In the hearing that began this Thursday before the United Nations International Court of Justice (ICJ) in The Hague, the South African representative Tembeka Ngcukaitobi defended that “incitement to genocide emanates from the highest level” of the Israeli government. The petition presented by South Africa includes public statements made by ministers, deputies, military personnel and even artists since the beginning of the war following the Hamas attack on October 7.
One of them is by Nissim Vaturi, member of the Israeli Parliament, where he is Deputy Speaker. Although, according to Israeli TV Channel 12, Prime Minister Benjamin Netanyahu has in recent days called on politicians to choose “their words carefully” so as not to give ammunition ahead of the hearing in The Hague, Vaturi on Wednesday reaffirmed his calls to “wipe Gaza off the face of the earth,” and added: “Gaza must be burned.” “I stand behind my words... It is better to burn down buildings rather than have [Israeli] soldiers harmed. There are no innocents there,” he said in a radio interview before calling for the “elimination” of the estimated 100,000 Palestinians left in northern Gaza. “I have no mercy for those who are still there. We need to eliminate them,” added Vaturi, who belongs to Likud, the right-wing party led by Netanyahu.
The Minister of Finance, the ultranationalist Bezalel Smotrich, did not bite his tongue either in recent days. Last Sunday he assured that in Gaza there are two million — that is, almost the entire population — “Nazis.”
Prime Minister Netanyahu himself appears in South Africa’s lawsuit for mentioning, in more than one speech, Amalek, the enemy nation of the Israelites in the Bible and which God asked King Saul to exterminate: “You must remember what Amalek has done to you, says our Holy Bible. And we do remember.” It is a reference used until now by Israel’s most radical religious nationalism. Defense Minister Yoav Gallant is also quoted in the suit: “We are fighting human animals and we are acting accordingly.”
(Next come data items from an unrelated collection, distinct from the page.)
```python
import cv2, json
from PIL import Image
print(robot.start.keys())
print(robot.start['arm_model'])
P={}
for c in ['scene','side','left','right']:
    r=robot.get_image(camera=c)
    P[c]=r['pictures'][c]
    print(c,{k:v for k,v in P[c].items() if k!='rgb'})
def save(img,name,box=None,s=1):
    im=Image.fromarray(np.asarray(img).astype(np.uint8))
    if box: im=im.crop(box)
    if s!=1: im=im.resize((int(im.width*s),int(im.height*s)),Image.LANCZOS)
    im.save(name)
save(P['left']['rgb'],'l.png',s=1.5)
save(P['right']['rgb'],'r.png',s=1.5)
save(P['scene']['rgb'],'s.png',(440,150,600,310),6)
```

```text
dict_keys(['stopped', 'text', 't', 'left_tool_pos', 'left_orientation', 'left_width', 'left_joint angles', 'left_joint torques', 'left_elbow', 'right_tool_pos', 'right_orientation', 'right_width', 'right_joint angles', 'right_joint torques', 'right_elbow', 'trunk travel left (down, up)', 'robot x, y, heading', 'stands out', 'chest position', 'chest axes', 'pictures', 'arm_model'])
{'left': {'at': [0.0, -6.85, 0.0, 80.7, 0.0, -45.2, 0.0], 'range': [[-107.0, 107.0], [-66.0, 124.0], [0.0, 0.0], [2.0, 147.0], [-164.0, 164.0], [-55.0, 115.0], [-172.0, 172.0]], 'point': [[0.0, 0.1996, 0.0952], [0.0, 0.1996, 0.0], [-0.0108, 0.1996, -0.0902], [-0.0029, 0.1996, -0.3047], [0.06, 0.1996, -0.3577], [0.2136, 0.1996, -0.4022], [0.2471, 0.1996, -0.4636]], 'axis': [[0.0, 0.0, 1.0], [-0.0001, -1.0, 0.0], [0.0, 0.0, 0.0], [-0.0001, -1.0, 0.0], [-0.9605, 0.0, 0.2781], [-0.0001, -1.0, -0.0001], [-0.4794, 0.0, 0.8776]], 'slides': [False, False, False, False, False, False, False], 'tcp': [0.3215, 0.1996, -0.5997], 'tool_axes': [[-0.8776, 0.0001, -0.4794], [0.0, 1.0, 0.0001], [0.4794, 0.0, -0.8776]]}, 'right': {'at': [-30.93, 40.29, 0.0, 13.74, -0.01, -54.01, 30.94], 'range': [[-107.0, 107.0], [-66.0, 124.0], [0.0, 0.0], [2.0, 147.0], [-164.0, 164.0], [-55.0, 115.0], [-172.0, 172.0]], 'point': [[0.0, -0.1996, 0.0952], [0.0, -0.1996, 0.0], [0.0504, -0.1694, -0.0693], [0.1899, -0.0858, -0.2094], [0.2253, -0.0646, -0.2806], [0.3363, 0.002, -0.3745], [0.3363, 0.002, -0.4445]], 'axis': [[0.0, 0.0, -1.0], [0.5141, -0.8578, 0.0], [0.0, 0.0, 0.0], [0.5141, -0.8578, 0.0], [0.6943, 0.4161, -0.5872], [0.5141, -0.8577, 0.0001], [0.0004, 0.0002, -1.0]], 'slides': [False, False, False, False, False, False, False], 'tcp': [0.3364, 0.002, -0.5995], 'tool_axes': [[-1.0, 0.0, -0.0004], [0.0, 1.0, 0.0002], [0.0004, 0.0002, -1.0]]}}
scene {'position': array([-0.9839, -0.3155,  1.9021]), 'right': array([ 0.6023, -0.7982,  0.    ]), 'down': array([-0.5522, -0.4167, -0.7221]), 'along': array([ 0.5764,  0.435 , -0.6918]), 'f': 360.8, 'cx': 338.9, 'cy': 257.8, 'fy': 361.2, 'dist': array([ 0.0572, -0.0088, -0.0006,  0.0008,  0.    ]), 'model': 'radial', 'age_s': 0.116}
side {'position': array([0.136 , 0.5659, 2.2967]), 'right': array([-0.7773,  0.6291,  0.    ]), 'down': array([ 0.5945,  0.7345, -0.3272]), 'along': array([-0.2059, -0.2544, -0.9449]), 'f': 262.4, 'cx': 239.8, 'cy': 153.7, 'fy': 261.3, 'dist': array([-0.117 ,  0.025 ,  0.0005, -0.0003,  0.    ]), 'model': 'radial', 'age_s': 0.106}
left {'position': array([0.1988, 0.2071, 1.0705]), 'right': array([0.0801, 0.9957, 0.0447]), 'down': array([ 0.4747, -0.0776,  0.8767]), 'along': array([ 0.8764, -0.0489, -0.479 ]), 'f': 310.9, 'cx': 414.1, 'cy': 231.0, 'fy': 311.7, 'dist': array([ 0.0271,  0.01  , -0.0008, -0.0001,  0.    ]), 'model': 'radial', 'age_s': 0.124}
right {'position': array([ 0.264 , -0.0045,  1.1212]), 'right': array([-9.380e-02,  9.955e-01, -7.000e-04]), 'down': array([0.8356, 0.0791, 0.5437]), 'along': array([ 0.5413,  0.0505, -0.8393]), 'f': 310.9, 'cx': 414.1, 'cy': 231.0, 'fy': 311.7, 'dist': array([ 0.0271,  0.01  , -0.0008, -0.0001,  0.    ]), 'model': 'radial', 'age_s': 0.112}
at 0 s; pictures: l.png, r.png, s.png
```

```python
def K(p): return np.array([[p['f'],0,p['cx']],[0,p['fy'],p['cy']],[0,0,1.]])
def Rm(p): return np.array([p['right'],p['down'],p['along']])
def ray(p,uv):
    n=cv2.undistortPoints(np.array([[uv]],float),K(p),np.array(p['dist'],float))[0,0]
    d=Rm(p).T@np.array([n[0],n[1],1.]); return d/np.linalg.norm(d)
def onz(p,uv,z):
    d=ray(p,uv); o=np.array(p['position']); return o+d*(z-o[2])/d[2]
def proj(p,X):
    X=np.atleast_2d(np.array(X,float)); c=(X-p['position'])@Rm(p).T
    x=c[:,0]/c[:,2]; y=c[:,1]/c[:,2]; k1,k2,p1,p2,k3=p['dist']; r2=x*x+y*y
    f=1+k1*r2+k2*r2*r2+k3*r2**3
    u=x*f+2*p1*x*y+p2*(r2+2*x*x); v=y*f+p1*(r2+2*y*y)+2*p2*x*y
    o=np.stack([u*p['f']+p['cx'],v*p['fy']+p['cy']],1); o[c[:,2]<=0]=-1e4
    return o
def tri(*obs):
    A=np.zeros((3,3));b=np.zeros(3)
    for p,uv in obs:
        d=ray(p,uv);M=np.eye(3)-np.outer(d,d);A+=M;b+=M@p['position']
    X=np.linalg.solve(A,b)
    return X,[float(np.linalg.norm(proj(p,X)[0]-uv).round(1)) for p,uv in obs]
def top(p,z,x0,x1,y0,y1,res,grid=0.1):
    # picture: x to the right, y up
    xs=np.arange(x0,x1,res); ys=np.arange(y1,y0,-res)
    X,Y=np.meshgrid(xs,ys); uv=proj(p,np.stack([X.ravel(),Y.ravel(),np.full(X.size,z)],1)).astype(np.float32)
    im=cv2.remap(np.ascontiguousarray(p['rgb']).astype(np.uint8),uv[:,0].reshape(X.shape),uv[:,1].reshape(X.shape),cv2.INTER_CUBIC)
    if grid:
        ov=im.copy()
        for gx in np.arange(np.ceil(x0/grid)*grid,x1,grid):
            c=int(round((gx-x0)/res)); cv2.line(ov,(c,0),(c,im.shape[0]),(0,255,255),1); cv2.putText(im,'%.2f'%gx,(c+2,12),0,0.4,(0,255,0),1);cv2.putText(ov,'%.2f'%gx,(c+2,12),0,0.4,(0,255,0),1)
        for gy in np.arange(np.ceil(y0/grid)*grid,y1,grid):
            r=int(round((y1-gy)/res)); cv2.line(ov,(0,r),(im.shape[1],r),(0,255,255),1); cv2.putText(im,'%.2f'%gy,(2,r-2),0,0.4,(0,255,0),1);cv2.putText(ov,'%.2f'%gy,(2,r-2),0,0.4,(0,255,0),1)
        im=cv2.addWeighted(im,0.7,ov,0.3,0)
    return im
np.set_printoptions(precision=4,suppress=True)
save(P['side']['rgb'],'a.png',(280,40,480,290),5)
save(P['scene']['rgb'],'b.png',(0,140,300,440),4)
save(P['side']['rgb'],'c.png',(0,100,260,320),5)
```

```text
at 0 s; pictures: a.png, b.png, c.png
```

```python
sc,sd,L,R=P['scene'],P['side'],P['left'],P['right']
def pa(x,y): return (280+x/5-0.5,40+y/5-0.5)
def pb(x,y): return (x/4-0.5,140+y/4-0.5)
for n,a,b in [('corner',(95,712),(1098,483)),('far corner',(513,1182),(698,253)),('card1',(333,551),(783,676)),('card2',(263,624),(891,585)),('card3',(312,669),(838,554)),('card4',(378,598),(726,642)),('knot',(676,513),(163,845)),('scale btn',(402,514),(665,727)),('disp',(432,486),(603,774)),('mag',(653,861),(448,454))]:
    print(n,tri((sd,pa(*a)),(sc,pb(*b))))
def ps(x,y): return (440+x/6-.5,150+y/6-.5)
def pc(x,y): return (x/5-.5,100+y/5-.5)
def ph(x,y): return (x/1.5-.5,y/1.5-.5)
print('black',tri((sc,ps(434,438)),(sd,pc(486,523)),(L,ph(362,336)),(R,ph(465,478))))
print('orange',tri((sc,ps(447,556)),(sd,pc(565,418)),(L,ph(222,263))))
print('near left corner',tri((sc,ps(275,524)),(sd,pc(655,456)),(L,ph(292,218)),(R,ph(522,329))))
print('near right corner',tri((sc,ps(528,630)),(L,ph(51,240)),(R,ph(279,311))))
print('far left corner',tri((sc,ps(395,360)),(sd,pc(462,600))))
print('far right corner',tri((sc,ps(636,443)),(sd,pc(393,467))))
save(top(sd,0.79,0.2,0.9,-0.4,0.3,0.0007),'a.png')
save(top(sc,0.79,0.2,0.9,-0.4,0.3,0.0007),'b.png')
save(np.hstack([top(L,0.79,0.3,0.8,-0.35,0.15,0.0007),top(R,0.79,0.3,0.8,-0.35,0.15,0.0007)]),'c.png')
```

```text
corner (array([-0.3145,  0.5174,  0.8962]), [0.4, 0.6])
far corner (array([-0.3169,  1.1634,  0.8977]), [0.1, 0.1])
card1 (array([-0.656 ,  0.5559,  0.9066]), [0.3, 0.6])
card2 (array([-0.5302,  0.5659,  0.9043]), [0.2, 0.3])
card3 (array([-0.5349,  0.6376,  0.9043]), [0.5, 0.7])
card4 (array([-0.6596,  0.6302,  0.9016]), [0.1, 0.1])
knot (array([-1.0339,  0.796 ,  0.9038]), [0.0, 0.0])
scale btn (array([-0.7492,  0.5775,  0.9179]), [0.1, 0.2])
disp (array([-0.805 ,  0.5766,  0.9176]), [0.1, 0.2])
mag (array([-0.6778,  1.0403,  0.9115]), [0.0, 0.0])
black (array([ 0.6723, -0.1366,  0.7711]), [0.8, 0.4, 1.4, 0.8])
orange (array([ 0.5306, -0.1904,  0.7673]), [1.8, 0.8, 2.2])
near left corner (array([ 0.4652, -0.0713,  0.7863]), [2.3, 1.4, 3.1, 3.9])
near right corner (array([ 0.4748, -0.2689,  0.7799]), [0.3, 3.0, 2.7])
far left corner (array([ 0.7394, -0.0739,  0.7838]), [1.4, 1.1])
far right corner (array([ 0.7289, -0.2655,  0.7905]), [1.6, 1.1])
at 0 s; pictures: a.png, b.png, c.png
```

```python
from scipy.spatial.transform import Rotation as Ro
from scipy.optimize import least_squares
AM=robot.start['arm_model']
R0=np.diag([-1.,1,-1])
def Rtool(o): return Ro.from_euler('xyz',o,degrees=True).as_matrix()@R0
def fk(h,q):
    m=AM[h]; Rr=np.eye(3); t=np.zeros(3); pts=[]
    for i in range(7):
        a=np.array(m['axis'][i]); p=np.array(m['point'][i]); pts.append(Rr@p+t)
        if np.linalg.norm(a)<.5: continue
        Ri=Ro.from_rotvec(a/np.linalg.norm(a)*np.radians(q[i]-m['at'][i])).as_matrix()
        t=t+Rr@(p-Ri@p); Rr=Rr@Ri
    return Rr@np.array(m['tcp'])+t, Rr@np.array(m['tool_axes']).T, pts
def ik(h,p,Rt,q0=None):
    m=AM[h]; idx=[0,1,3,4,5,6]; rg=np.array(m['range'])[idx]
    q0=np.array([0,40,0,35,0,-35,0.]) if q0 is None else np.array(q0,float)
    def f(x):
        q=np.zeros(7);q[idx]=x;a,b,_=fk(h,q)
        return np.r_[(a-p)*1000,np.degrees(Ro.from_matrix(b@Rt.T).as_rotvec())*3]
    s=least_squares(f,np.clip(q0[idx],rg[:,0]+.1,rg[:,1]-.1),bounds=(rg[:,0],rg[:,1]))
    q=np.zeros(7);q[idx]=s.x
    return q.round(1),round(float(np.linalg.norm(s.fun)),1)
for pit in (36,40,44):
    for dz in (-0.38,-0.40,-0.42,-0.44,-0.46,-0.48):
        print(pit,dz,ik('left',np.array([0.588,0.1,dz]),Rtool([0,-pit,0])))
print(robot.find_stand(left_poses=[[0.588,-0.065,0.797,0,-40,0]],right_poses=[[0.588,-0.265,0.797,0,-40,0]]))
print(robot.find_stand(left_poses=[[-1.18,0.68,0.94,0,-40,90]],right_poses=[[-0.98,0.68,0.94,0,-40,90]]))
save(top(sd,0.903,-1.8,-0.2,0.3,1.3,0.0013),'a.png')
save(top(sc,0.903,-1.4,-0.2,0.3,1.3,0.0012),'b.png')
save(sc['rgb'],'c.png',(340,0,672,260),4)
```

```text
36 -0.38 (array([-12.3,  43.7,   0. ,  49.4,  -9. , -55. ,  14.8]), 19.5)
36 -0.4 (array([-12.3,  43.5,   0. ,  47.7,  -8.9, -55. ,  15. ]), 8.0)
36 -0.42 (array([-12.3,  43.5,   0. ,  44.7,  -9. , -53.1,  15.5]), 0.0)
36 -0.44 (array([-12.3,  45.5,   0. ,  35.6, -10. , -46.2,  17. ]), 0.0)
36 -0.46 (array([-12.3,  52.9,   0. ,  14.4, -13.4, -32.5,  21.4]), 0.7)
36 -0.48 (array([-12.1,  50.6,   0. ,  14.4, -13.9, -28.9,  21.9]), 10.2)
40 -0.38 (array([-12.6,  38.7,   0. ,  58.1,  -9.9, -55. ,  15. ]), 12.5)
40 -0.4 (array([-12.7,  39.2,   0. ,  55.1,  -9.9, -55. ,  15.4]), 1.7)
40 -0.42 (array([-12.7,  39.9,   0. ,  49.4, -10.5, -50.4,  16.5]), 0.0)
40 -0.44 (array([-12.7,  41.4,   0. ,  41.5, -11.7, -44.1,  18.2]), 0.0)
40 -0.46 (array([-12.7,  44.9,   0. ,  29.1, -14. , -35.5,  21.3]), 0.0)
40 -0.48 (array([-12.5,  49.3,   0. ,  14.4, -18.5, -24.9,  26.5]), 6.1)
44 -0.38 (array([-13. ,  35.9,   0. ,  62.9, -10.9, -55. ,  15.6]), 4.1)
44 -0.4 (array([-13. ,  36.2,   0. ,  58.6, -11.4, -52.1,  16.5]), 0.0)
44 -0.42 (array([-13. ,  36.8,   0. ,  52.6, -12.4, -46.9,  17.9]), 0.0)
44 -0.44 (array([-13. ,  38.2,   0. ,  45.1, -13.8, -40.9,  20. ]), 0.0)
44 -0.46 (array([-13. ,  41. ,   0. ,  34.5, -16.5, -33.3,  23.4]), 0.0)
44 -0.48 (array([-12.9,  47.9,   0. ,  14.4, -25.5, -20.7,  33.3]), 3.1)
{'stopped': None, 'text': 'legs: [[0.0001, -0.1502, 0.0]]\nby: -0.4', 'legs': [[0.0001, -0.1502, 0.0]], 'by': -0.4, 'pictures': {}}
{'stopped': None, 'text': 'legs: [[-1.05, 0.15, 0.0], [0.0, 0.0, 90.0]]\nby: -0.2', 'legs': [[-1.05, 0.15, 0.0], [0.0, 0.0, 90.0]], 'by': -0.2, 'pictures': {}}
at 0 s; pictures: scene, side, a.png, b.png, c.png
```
According to national television channel 12, Israel will attempt to play down these types of phrases during their presentation at the ICJ Friday. According to Israel, some of them, because they were said by people without relevant positions. The rest, because they have been misinterpreted.
Shortly after October 7, the country’s president, Isaac Herzog, originally from Labor, considered that “an entire nation” in Gaza “is responsible” for not having rebelled against Hamas, which has ruled the Strip with an iron fist since 2007. Minister of Heritage Amihai Eliyahu floated the idea of dropping an atomic bomb on Gaza, for which Netanyahu kicked him out of meetings of the Council of Ministers — but kept him in office.
“There are no innocents there”
Several members of Parliament of different political stripes have publicly stated that “there are no innocents” or “uninvolved” (civilians) in Gaza, among them Avigdor Lieberman, former Minister of Defense. Lieberma is in the opposition, as is Meirav Ben-Ari, from the Yesh Atid, who said in Parliament that “the children of Gaza have brought this upon themselves.”
Tally Gotlib, from Likud, has called for “merciless bombing from the air” so as not to endanger the soldiers and to stop “feeling sorry for the uninvolved Gazans” because “there are none.” Galit Distel Atbaryan, former Public Diplomacy Minister and also from Likud, called for the Israeli army to behave in a “vengeful and cruel” manner, following the Hamas attack. “There is only one solution to curing a cancer and it is the evisceration of the cancerous cells,” said U.N. Ambassador Gilad Erdan.
Netanyahu issued a statement Thursday to stress that Israel will “continue to reject the lies and will fight terrorists until total victory” in a “world turned upside down” in which it is accused “of genocide while it is fighting genocide.” His statements reflect how the majority of the country views having to defend itself from a crime whose term was coined precisely by a Jewish jurist, the Pole Raphael Lemkin, during the Holocaust.
Israel’s Foreign Ministry has defined the hearing as “one of the greatest shows of hypocrisy in history, compounded by a series of false and baseless claims,” and has called South Africa “the legal arm of the Hamas terrorist organization.” Israel defends that any civilian deaths it causes in Gaza are not intentional, but the result of Hamas “using the population as human shields.” Proving the crime of genocide involves proving “intent to destroy, in whole or in part, a national, ethnical, racial or religious group.”
Politicians, commentators and the public all agree that the accusation is an affront and a sign of double standards. Even more so when the lawsuit analyzes the facts (23,000 Palestinians killed, mostly children and women, in Israeli bombings that have left much of the Gaza Strip in rubble) since the Hamas attack, which is usually framed in Israel precisely with respect to the Holocaust. Hamas members are often described as “Nazis” or “worse than Nazis,” and their attack — which left 1,200 Israelis dead, mostly civilians — as the biggest slaughter of Jews in a single day since the Nazi extermination.